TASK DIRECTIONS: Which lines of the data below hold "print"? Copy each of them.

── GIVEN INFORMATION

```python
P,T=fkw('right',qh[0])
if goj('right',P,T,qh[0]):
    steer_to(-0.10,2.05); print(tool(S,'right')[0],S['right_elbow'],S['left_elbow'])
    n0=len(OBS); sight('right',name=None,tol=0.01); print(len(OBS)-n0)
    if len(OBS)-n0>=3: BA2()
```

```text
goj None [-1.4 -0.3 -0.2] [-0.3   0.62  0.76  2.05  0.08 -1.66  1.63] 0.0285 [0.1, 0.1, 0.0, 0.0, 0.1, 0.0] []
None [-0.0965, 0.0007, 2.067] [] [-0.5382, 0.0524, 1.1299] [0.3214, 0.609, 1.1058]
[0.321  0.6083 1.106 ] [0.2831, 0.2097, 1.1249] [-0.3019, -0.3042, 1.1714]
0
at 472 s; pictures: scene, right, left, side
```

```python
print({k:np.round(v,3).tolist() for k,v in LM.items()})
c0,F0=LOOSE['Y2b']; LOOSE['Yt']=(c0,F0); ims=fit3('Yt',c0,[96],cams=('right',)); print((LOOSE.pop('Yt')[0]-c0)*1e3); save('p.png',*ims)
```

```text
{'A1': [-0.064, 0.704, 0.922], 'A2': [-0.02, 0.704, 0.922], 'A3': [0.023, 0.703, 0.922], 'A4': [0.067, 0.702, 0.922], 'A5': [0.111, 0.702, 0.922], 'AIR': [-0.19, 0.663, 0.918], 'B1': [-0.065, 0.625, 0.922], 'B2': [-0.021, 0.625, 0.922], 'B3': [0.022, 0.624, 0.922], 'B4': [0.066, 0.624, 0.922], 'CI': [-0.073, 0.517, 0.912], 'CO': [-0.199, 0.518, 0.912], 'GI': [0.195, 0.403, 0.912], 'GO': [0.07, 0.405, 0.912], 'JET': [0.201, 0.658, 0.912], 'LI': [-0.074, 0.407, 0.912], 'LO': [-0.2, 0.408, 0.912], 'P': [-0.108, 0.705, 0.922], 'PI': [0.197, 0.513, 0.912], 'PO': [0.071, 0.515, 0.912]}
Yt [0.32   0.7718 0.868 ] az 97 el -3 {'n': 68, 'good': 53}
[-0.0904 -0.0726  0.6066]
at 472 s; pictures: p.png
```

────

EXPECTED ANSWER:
    steer_to(-0.10,2.05); print(tool(S,'right')[0],S['right_elbow'],S['left_elbow'])
    n0=len(OBS); sight('right',name=None,tol=0.01); print(len(OBS)-n0)
print({k:np.round(v,3).tolist() for k,v in LM.items()})
c0,F0=LOOSE['Y2b']; LOOSE['Yt']=(c0,F0); ims=fit3('Yt',c0,[96],cams=('right',)); print((LOOSE.pop('Yt')[0]-c0)*1e3); save('p.png',*ims)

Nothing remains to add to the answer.